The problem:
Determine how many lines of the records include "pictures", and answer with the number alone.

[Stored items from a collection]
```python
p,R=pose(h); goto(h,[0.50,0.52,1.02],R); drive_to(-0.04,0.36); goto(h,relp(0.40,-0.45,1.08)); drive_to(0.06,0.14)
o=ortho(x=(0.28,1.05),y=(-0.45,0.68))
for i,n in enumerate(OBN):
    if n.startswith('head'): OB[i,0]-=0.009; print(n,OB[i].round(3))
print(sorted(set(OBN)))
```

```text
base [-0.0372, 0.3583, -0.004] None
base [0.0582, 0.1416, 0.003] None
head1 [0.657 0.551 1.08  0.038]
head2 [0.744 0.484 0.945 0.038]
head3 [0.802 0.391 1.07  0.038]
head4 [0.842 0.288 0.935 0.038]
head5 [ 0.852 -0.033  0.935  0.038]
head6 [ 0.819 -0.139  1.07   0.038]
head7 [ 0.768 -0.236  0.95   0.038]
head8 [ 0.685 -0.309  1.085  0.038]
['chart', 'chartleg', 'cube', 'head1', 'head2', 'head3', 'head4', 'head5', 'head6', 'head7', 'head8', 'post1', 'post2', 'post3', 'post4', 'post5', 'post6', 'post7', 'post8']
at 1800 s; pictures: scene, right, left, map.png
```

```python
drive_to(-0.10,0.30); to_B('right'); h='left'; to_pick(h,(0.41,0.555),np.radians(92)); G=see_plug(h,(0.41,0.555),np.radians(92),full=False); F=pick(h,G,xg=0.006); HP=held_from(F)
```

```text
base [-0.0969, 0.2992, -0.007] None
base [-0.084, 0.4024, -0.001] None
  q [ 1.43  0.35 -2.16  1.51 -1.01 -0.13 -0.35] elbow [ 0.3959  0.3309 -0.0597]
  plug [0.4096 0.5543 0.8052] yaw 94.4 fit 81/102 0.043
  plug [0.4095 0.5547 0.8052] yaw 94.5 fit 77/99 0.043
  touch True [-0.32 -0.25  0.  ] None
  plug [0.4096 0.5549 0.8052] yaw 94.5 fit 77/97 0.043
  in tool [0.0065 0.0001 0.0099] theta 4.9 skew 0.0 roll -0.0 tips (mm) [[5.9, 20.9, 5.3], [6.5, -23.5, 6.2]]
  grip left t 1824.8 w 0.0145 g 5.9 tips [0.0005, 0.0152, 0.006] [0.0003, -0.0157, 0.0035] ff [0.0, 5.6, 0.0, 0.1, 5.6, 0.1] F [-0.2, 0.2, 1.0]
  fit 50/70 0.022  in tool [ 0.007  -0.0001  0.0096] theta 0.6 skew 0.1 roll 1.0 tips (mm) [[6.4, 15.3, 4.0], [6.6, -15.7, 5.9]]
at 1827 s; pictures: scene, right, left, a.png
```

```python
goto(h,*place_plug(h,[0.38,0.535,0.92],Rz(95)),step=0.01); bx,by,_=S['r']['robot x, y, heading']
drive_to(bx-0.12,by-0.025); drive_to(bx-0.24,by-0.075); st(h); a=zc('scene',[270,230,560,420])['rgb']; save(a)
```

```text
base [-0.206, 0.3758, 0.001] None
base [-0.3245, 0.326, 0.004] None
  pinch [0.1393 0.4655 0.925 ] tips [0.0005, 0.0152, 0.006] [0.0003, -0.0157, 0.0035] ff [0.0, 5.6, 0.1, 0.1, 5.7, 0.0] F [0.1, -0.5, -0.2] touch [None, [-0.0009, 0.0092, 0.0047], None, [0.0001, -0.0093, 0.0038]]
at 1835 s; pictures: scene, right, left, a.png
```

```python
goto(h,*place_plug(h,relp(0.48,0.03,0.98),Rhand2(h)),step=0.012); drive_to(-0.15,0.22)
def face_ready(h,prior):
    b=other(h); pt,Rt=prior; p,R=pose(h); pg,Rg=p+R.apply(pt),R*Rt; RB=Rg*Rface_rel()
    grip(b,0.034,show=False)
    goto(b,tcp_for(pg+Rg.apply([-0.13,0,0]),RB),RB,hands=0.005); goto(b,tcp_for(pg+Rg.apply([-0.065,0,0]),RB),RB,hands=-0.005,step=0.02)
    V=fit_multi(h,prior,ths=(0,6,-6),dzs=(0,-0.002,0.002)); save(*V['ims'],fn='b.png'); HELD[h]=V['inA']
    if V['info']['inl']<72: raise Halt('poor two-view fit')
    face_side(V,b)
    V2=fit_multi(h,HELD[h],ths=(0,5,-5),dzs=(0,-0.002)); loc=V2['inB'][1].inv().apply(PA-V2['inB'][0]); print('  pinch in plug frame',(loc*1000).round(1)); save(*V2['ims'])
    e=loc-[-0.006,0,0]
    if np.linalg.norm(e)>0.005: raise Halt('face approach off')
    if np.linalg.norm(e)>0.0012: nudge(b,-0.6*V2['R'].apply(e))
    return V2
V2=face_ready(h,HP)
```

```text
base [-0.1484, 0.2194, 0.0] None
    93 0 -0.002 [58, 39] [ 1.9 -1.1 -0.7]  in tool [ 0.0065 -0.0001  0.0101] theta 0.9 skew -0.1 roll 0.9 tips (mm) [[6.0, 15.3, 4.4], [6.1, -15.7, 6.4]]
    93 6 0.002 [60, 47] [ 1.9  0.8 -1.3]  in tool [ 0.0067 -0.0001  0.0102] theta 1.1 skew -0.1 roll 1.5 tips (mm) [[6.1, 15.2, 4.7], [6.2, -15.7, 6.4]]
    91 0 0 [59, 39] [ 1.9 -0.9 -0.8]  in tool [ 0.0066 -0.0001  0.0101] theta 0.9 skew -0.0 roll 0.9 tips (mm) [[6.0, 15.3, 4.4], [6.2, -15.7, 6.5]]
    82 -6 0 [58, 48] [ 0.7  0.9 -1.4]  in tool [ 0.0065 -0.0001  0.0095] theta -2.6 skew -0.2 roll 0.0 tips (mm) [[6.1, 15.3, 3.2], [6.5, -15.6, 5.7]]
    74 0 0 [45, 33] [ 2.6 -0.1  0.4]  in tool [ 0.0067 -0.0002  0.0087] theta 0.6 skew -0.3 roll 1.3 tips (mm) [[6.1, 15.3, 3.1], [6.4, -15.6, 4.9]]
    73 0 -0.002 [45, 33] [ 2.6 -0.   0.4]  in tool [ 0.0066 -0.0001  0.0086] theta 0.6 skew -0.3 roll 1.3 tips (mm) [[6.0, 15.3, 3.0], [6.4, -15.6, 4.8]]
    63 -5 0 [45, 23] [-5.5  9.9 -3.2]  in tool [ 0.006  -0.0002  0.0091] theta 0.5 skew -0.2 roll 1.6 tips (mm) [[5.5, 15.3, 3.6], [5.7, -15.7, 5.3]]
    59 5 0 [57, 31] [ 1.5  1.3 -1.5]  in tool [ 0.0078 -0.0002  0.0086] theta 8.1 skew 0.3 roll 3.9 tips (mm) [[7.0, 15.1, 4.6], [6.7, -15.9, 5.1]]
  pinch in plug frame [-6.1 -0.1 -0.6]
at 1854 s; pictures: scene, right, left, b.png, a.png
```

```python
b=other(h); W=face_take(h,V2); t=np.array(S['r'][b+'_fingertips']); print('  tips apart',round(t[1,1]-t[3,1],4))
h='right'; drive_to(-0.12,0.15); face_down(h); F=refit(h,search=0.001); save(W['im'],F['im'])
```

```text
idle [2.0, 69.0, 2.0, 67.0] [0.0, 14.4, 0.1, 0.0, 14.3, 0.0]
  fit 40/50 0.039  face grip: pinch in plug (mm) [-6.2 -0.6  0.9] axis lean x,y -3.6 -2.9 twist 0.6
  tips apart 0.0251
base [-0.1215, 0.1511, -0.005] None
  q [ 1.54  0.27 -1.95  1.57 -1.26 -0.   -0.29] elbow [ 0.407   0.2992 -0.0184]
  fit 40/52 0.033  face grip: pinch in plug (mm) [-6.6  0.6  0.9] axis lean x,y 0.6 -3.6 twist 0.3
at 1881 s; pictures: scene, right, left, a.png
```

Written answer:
5